Gestão de resíduos na sociedade brasileira

Enviada em 11/09/2020

A Revolução Industrial, um dos maiores marcos do século XIX, proporcionou à humanidade produzir insumos de modo mais eficiente e em maior quantidade, todavia esse benefício veio acompanhado de um novo problema: o aumento do nível de lixo. Assim, os países deveriam apresentar métodos para gerir adequadamente esses resíduos, no entanto a situação brasileira é oposta ao posicionamento esperado. De fato, o despreocupação da população frente ao descarte e reciclagem de rejeitos, além do descaso governamental perante essa problemática, comprometem a situação do meio ambiente e das pessoas que dependem dele para sobreviver.

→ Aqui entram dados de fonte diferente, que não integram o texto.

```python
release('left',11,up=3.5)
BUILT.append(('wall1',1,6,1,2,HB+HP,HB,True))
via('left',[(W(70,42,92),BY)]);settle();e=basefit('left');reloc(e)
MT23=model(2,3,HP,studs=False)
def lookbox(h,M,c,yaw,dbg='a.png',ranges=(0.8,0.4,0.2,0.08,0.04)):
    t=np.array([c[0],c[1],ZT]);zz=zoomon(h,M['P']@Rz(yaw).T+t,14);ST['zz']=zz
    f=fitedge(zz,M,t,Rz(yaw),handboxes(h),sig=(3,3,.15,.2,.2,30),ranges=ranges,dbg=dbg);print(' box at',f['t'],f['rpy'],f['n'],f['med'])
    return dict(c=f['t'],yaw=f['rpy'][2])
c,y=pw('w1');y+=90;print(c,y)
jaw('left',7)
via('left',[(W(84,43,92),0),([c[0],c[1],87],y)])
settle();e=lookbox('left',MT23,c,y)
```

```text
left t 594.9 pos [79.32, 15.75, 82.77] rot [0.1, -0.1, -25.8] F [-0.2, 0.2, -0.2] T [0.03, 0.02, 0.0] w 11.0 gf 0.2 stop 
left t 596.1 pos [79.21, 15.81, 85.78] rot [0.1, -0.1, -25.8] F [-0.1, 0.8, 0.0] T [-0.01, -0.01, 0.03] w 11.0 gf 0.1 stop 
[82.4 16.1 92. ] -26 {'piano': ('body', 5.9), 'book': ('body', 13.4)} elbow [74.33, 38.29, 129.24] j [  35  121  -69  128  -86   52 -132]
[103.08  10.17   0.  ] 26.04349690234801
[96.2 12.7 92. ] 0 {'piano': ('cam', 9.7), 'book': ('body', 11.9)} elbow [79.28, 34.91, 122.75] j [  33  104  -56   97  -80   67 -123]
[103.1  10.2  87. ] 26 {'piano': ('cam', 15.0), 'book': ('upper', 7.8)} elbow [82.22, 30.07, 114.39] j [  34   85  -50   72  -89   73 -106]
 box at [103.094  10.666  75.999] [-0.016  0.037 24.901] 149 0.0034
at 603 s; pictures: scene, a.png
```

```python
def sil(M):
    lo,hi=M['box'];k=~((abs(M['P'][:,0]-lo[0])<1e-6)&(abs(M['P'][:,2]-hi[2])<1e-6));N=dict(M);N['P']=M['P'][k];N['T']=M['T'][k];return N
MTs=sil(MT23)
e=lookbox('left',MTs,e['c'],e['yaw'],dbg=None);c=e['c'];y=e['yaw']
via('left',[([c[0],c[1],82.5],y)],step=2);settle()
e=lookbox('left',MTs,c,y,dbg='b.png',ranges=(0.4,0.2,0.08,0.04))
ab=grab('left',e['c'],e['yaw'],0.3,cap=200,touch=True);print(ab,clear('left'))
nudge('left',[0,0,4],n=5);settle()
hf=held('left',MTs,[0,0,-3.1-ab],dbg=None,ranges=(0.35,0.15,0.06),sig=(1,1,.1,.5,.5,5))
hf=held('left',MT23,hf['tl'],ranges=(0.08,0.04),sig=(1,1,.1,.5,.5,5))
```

Mormente, o descaso da sociedade brasileira perante a atual situação do lixo no Brasil compromete uma boa gestão desses resíduos. Com efeito, essa realidade pode ser justificada pela má formação nas duas primeiras instâncias de socialização, que para o sociólogo francês Émile Durkheim, são a família e a escola. Assim, quando uma pessoa não receber instruções precisas dessas instituições sociais para que seja consciente com o meio ambiente e promova uma relação harmoniosa com esse fator, então, ela tenderá ao consumismo e ao descaso com o descarte de detritos. Dessa forma, com a não participação da população no processo de administração de substratos, sobrecarrega-se a atuação do Estado, que, muitas vezes, acaba por abdicar dessa função social.

Além disso, a despreocupação do governo brasileiro com a administração de rejeitos deve-se, principalmente, a dois fatores: essa problemática não atinge a “aristocracia” brasileira; com o descaso da população frente à situação, o governo não sente obrigação na resolução do problema. De fato, assim como acontecia na Idade Média, no Brasil, a classe rica não é atingida tal como a classe pobre pelos problemas da nação. Dessa forma, a situação do lixo brasileiro não é uma exceção, já que segundo dados do IBGE, as cidades mais afetadas pela problemática dos resíduos são as do interior, já que por ineficácia dos órgãos regionais, elas não apresentam planos para tratamento dos substratos. Ademais, a falta de participação política nas questões administrativas nacionais justifica a isenta participação governamental nesse impasse, pois, é sabido que desde a Grécia Antiga, quando a democracia era direta, o engajamento social é um alicerce para a resolução dos problemas.

É imperativo, portanto, que o Estado brasileiro, por meio de órgãos regionais como as Secretárias do Meio Ambiente, promovam o investimento na construção de centros de reciclagem e de aterros controlados, a fim de que o lixo das cidades brasileiras encaminhem-se para os locais de gestão correta de resíduos, tal ação pode ser feita por capacitação do público regional, para que trabalhem nesses centros, promovendo assim, uma gestão eficiente de substratos.